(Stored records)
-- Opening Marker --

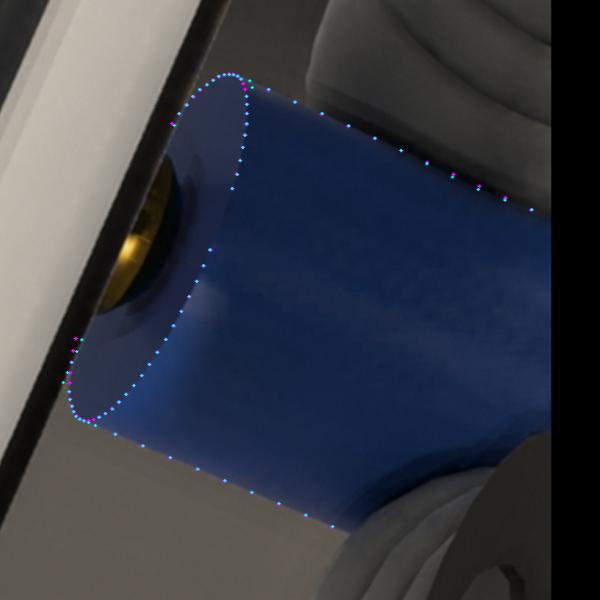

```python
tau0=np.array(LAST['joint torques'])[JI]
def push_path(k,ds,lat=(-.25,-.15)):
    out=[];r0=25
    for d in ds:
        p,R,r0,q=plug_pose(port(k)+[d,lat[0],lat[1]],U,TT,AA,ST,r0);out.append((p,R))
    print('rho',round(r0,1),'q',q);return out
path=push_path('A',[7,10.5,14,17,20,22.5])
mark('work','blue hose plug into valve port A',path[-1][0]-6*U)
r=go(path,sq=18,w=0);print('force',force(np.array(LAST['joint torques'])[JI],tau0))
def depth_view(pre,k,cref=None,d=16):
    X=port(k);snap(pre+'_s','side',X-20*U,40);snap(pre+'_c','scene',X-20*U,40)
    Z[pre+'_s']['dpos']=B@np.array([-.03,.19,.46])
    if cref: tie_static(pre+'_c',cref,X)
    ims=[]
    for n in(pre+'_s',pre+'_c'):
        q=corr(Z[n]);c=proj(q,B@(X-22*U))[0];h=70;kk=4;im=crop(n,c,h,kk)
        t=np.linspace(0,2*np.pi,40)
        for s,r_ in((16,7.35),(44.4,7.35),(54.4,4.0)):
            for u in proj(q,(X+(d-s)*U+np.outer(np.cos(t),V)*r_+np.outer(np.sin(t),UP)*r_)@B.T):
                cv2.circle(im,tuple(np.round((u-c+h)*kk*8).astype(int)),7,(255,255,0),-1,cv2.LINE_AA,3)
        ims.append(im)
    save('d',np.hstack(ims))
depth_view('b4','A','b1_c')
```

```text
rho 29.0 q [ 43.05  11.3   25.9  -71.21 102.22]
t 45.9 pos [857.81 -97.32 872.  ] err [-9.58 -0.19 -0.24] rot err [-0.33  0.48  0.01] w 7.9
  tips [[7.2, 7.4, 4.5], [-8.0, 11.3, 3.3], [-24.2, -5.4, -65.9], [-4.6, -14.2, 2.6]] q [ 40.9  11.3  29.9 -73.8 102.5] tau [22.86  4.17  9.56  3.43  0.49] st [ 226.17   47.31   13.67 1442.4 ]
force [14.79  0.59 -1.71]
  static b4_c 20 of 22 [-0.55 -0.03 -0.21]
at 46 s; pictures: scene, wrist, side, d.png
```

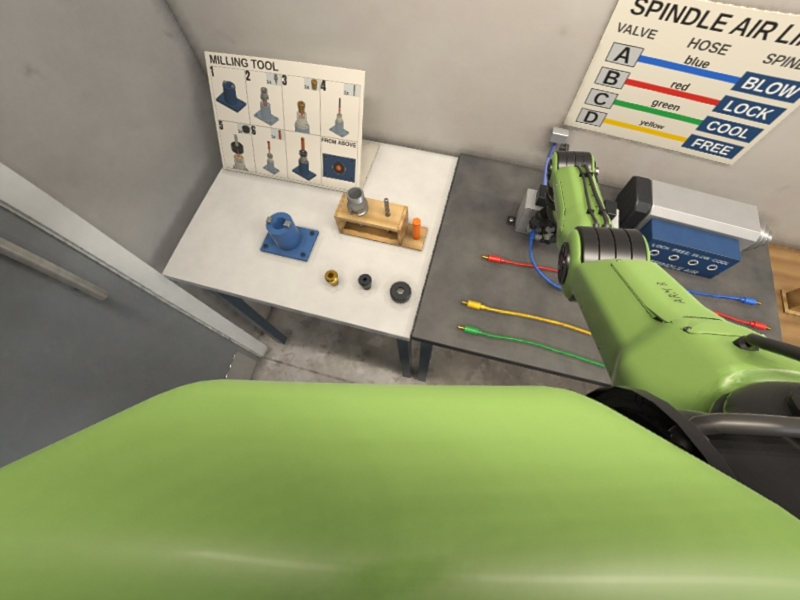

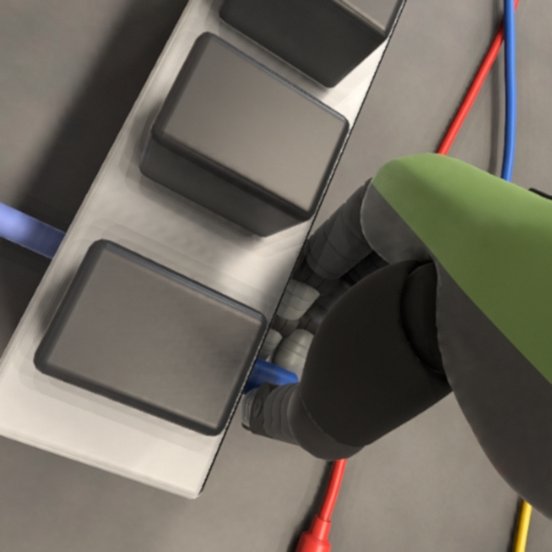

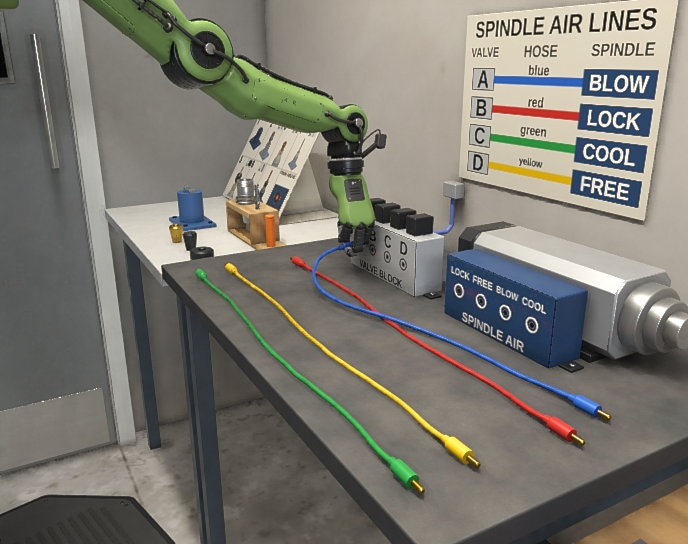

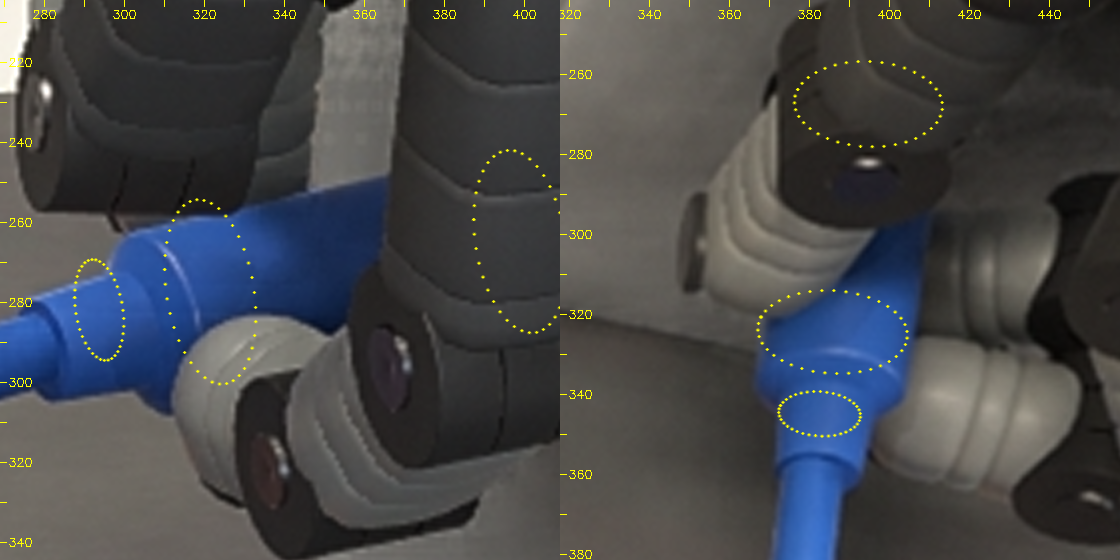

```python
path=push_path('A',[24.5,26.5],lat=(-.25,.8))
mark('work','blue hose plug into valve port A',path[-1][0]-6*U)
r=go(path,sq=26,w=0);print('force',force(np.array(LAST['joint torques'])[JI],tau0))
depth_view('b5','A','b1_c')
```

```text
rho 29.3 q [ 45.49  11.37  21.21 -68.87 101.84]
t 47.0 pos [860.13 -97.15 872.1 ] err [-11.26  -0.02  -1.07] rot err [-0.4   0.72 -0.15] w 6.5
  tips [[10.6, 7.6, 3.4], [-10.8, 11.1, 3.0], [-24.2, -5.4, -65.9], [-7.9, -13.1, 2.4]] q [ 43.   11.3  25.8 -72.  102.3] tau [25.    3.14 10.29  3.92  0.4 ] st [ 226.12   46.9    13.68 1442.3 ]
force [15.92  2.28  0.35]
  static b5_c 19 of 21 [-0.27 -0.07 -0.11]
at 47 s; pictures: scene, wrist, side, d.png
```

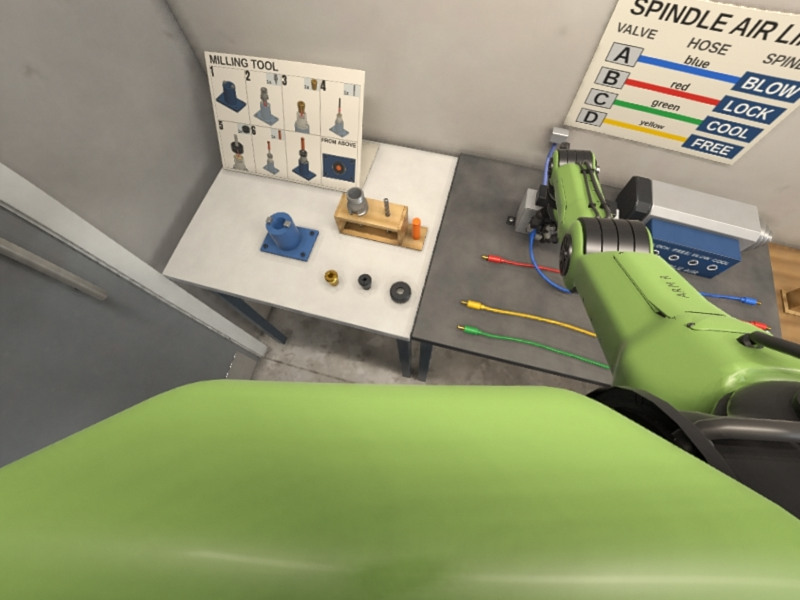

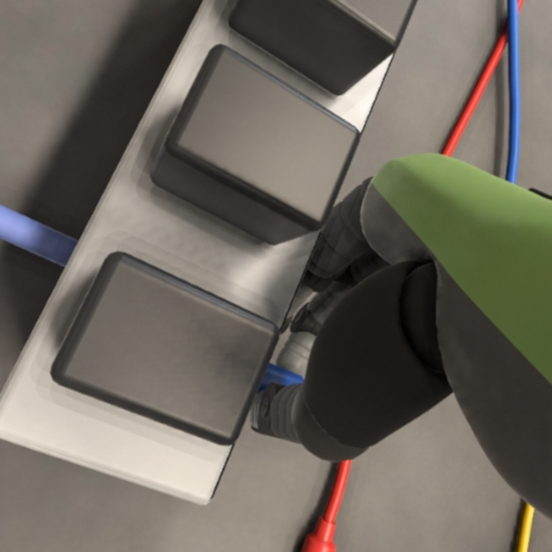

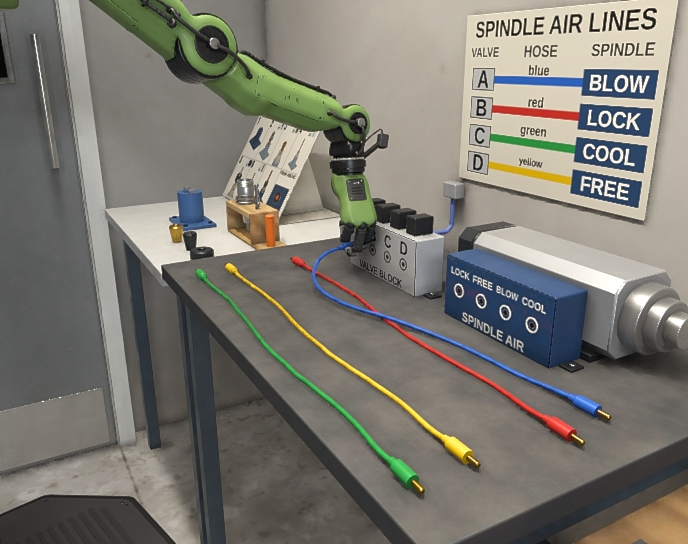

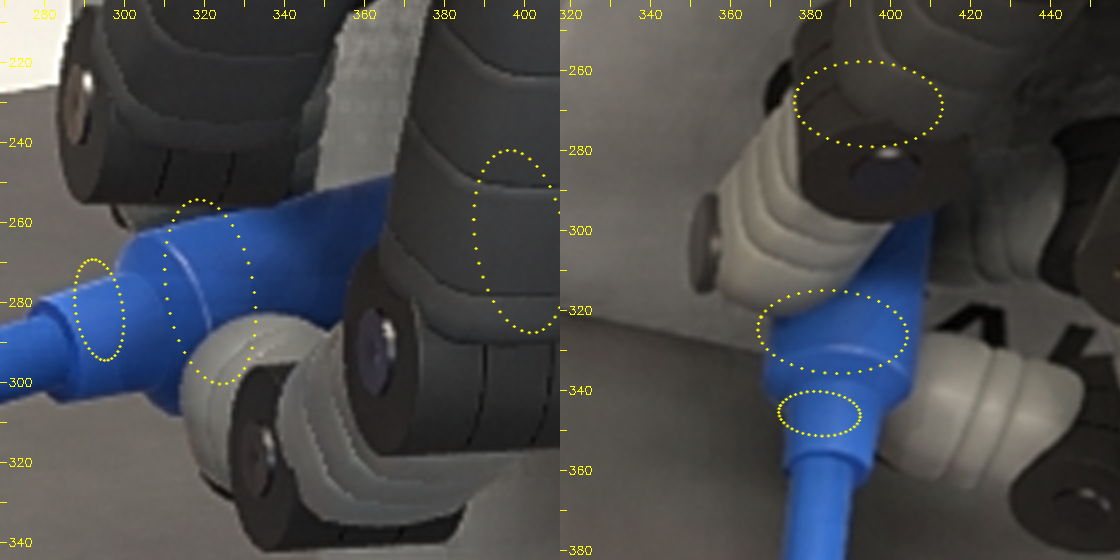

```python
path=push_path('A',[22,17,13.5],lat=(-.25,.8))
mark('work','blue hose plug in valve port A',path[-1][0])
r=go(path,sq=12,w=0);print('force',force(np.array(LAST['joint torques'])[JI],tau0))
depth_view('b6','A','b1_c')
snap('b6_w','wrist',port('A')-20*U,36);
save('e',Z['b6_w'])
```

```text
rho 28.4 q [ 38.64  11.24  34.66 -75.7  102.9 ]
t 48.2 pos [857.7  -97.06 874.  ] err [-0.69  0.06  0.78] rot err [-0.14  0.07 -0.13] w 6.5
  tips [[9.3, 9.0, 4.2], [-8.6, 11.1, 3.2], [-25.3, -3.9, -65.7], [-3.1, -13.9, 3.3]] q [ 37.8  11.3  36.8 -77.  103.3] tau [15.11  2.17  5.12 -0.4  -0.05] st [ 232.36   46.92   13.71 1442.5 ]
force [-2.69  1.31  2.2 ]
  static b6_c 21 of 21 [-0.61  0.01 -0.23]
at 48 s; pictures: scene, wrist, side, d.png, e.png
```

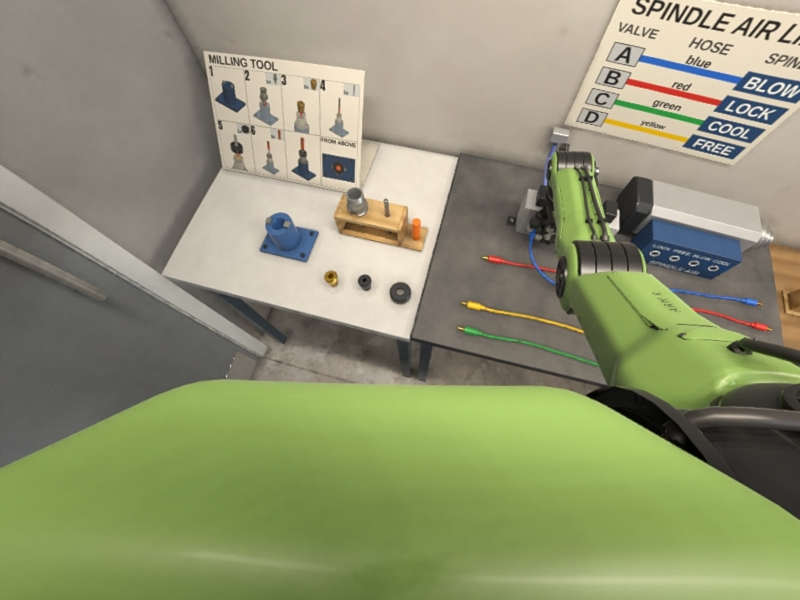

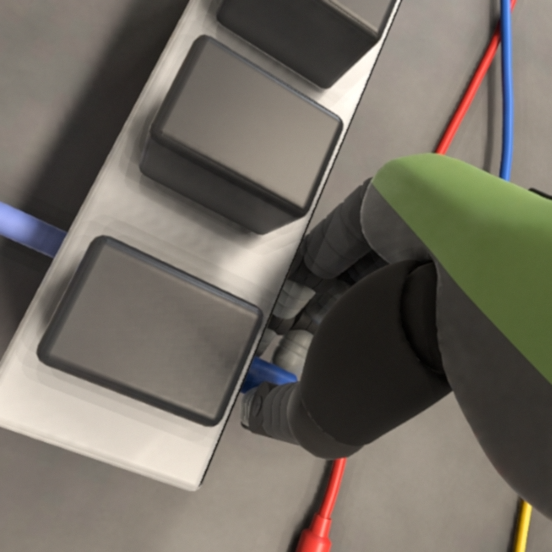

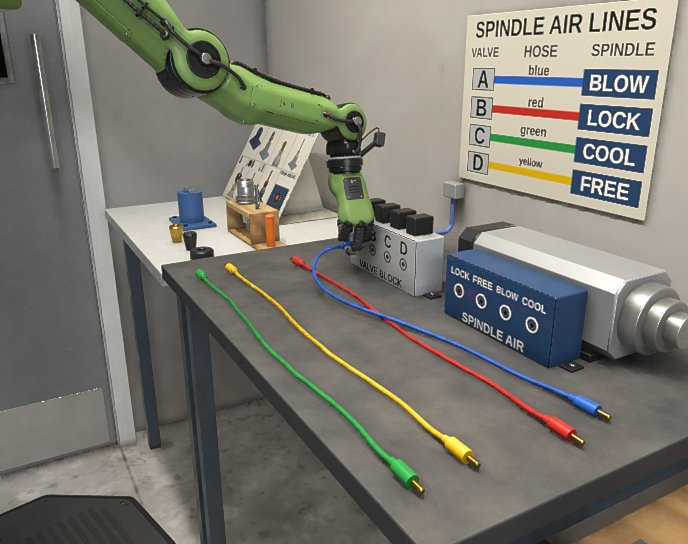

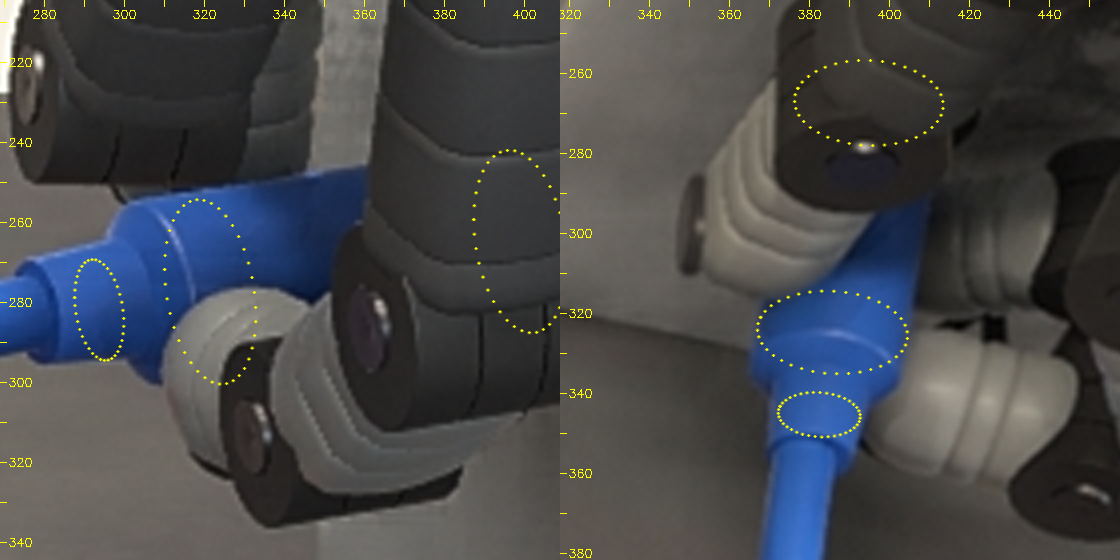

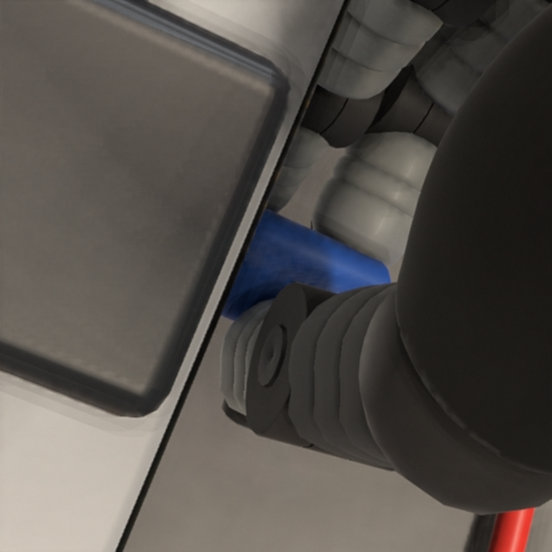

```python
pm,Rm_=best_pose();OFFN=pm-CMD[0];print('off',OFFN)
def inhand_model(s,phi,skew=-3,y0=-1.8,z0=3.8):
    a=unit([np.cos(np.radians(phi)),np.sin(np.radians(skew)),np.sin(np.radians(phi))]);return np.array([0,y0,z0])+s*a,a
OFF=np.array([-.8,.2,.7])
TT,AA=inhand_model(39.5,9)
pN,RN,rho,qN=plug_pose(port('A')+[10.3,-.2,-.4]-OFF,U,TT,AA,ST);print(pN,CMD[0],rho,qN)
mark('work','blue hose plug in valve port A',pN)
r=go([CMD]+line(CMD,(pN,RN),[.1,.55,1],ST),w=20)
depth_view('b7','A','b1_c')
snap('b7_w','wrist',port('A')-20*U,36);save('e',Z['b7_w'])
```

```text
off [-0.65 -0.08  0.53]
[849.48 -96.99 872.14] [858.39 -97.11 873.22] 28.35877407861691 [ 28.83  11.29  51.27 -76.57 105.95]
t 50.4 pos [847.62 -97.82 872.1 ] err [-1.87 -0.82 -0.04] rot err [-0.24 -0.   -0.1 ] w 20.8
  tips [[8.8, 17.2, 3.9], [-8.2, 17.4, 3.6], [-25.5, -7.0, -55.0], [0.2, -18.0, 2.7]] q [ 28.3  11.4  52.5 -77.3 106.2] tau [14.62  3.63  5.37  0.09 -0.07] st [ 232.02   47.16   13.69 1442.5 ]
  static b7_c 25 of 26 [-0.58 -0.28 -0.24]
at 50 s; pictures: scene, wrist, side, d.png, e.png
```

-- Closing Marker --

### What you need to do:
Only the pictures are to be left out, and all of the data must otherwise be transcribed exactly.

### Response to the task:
```python
tau0=np.array(LAST['joint torques'])[JI]
def push_path(k,ds,lat=(-.25,-.15)):
    out=[];r0=25
    for d in ds:
        p,R,r0,q=plug_pose(port(k)+[d,lat[0],lat[1]],U,TT,AA,ST,r0);out.append((p,R))
    print('rho',round(r0,1),'q',q);return out
path=push_path('A',[7,10.5,14,17,20,22.5])
mark('work','blue hose plug into valve port A',path[-1][0]-6*U)
r=go(path,sq=18,w=0);print('force',force(np.array(LAST['joint torques'])[JI],tau0))
def depth_view(pre,k,cref=None,d=16):
    X=port(k);snap(pre+'_s','side',X-20*U,40);snap(pre+'_c','scene',X-20*U,40)
    Z[pre+'_s']['dpos']=B@np.array([-.03,.19,.46])
    if cref: tie_static(pre+'_c',cref,X)
    ims=[]
    for n in(pre+'_s',pre+'_c'):
        q=corr(Z[n]);c=proj(q,B@(X-22*U))[0];h=70;kk=4;im=crop(n,c,h,kk)
        t=np.linspace(0,2*np.pi,40)
        for s,r_ in((16,7.35),(44.4,7.35),(54.4,4.0)):
            for u in proj(q,(X+(d-s)*U+np.outer(np.cos(t),V)*r_+np.outer(np.sin(t),UP)*r_)@B.T):
                cv2.circle(im,tuple(np.round((u-c+h)*kk*8).astype(int)),7,(255,255,0),-1,cv2.LINE_AA,3)
        ims.append(im)
    save('d',np.hstack(ims))
depth_view('b4','A','b1_c')
```

```text
rho 29.0 q [ 43.05  11.3   25.9  -71.21 102.22]
t 45.9 pos [857.81 -97.32 872.  ] err [-9.58 -0.19 -0.24] rot err [-0.33  0.48  0.01] w 7.9
  tips [[7.2, 7.4, 4.5], [-8.0, 11.3, 3.3], [-24.2, -5.4, -65.9], [-4.6, -14.2, 2.6]] q [ 40.9  11.3  29.9 -73.8 102.5] tau [22.86  4.17  9.56  3.43  0.49] st [ 226.17   47.31   13.67 1442.4 ]
force [14.79  0.59 -1.71]
  static b4_c 20 of 22 [-0.55 -0.03 -0.21]
at 46 s; pictures: scene, wrist, side, d.png
```





```python
path=push_path('A',[24.5,26.5],lat=(-.25,.8))
mark('work','blue hose plug into valve port A',path[-1][0]-6*U)
r=go(path,sq=26,w=0);print('force',force(np.array(LAST['joint torques'])[JI],tau0))
depth_view('b5','A','b1_c')
```

```text
rho 29.3 q [ 45.49  11.37  21.21 -68.87 101.84]
t 47.0 pos [860.13 -97.15 872.1 ] err [-11.26  -0.02  -1.07] rot err [-0.4   0.72 -0.15] w 6.5
  tips [[10.6, 7.6, 3.4], [-10.8, 11.1, 3.0], [-24.2, -5.4, -65.9], [-7.9, -13.1, 2.4]] q [ 43.   11.3  25.8 -72.  102.3] tau [25.    3.14 10.29  3.92  0.4 ] st [ 226.12   46.9    13.68 1442.3 ]
force [15.92  2.28  0.35]
  static b5_c 19 of 21 [-0.27 -0.07 -0.11]
at 47 s; pictures: scene, wrist, side, d.png
```





```python
path=push_path('A',[22,17,13.5],lat=(-.25,.8))
mark('work','blue hose plug in valve port A',path[-1][0])
r=go(path,sq=12,w=0);print('force',force(np.array(LAST['joint torques'])[JI],tau0))
depth_view('b6','A','b1_c')
snap('b6_w','wrist',port('A')-20*U,36);
save('e',Z['b6_w'])
```

```text
rho 28.4 q [ 38.64  11.24  34.66 -75.7  102.9 ]
t 48.2 pos [857.7  -97.06 874.  ] err [-0.69  0.06  0.78] rot err [-0.14  0.07 -0.13] w 6.5
  tips [[9.3, 9.0, 4.2], [-8.6, 11.1, 3.2], [-25.3, -3.9, -65.7], [-3.1, -13.9, 3.3]] q [ 37.8  11.3  36.8 -77.  103.3] tau [15.11  2.17  5.12 -0.4  -0.05] st [ 232.36   46.92   13.71 1442.5 ]
force [-2.69  1.31  2.2 ]
  static b6_c 21 of 21 [-0.61  0.01 -0.23]
at 48 s; pictures: scene, wrist, side, d.png, e.png
```






```python
pm,Rm_=best_pose();OFFN=pm-CMD[0];print('off',OFFN)
def inhand_model(s,phi,skew=-3,y0=-1.8,z0=3.8):
    a=unit([np.cos(np.radians(phi)),np.sin(np.radians(skew)),np.sin(np.radians(phi))]);return np.array([0,y0,z0])+s*a,a
OFF=np.array([-.8,.2,.7])
TT,AA=inhand_model(39.5,9)
pN,RN,rho,qN=plug_pose(port('A')+[10.3,-.2,-.4]-OFF,U,TT,AA,ST);print(pN,CMD[0],rho,qN)
mark('work','blue hose plug in valve port A',pN)
r=go([CMD]+line(CMD,(pN,RN),[.1,.55,1],ST),w=20)
depth_view('b7','A','b1_c')
snap('b7_w','wrist',port('A')-20*U,36);save('e',Z['b7_w'])
```

```text
off [-0.65 -0.08  0.53]
[849.48 -96.99 872.14] [858.39 -97.11 873.22] 28.35877407861691 [ 28.83  11.29  51.27 -76.57 105.95]
t 50.4 pos [847.62 -97.82 872.1 ] err [-1.87 -0.82 -0.04] rot err [-0.24 -0.   -0.1 ] w 20.8
  tips [[8.8, 17.2, 3.9], [-8.2, 17.4, 3.6], [-25.5, -7.0, -55.0], [0.2, -18.0, 2.7]] q [ 28.3  11.4  52.5 -77.3 106.2] tau [14.62  3.63  5.37  0.09 -0.07] st [ 232.02   47.16   13.69 1442.5 ]
  static b7_c 25 of 26 [-0.58 -0.28 -0.24]
at 50 s; pictures: scene, wrist, side, d.png, e.png
```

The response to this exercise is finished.